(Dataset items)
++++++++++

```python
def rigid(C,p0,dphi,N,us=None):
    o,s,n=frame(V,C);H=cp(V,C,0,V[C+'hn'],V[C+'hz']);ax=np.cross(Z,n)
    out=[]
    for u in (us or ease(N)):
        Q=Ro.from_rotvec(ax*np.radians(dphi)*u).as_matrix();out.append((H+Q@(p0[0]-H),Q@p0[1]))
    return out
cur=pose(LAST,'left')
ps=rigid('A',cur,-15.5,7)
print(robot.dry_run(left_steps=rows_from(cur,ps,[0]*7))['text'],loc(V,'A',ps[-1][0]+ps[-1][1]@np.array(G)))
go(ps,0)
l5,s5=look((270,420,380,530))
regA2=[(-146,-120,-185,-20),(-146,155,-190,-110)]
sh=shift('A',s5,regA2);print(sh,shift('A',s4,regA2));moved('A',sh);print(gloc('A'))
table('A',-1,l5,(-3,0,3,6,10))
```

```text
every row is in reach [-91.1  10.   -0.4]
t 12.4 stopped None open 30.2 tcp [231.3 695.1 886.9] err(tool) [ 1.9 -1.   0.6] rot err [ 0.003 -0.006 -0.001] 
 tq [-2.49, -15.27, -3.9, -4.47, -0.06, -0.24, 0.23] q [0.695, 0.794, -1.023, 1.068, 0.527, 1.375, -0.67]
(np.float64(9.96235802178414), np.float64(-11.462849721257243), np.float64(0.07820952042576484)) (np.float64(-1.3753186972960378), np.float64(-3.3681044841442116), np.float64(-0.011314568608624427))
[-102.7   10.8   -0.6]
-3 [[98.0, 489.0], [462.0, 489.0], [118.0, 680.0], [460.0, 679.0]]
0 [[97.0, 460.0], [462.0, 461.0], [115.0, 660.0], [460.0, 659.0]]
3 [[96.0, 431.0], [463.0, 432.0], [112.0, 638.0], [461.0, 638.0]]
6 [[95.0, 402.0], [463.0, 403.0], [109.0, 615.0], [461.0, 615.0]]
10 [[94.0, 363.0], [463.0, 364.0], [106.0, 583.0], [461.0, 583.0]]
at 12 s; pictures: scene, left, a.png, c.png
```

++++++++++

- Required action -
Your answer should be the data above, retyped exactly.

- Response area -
```python
def rigid(C,p0,dphi,N,us=None):
    o,s,n=frame(V,C);H=cp(V,C,0,V[C+'hn'],V[C+'hz']);ax=np.cross(Z,n)
    out=[]
    for u in (us or ease(N)):
        Q=Ro.from_rotvec(ax*np.radians(dphi)*u).as_matrix();out.append((H+Q@(p0[0]-H),Q@p0[1]))
    return out
cur=pose(LAST,'left')
ps=rigid('A',cur,-15.5,7)
print(robot.dry_run(left_steps=rows_from(cur,ps,[0]*7))['text'],loc(V,'A',ps[-1][0]+ps[-1][1]@np.array(G)))
go(ps,0)
l5,s5=look((270,420,380,530))
regA2=[(-146,-120,-185,-20),(-146,155,-190,-110)]
sh=shift('A',s5,regA2);print(sh,shift('A',s4,regA2));moved('A',sh);print(gloc('A'))
table('A',-1,l5,(-3,0,3,6,10))
```

```text
every row is in reach [-91.1  10.   -0.4]
t 12.4 stopped None open 30.2 tcp [231.3 695.1 886.9] err(tool) [ 1.9 -1.   0.6] rot err [ 0.003 -0.006 -0.001] 
 tq [-2.49, -15.27, -3.9, -4.47, -0.06, -0.24, 0.23] q [0.695, 0.794, -1.023, 1.068, 0.527, 1.375, -0.67]
(np.float64(9.96235802178414), np.float64(-11.462849721257243), np.float64(0.07820952042576484)) (np.float64(-1.3753186972960378), np.float64(-3.3681044841442116), np.float64(-0.011314568608624427))
[-102.7   10.8   -0.6]
-3 [[98.0, 489.0], [462.0, 489.0], [118.0, 680.0], [460.0, 679.0]]
0 [[97.0, 460.0], [462.0, 461.0], [115.0, 660.0], [460.0, 659.0]]
3 [[96.0, 431.0], [463.0, 432.0], [112.0, 638.0], [461.0, 638.0]]
6 [[95.0, 402.0], [463.0, 403.0], [109.0, 615.0], [461.0, 615.0]]
10 [[94.0, 363.0], [463.0, 364.0], [106.0, 583.0], [461.0, 583.0]]
at 12 s; pictures: scene, left, a.png, c.png
```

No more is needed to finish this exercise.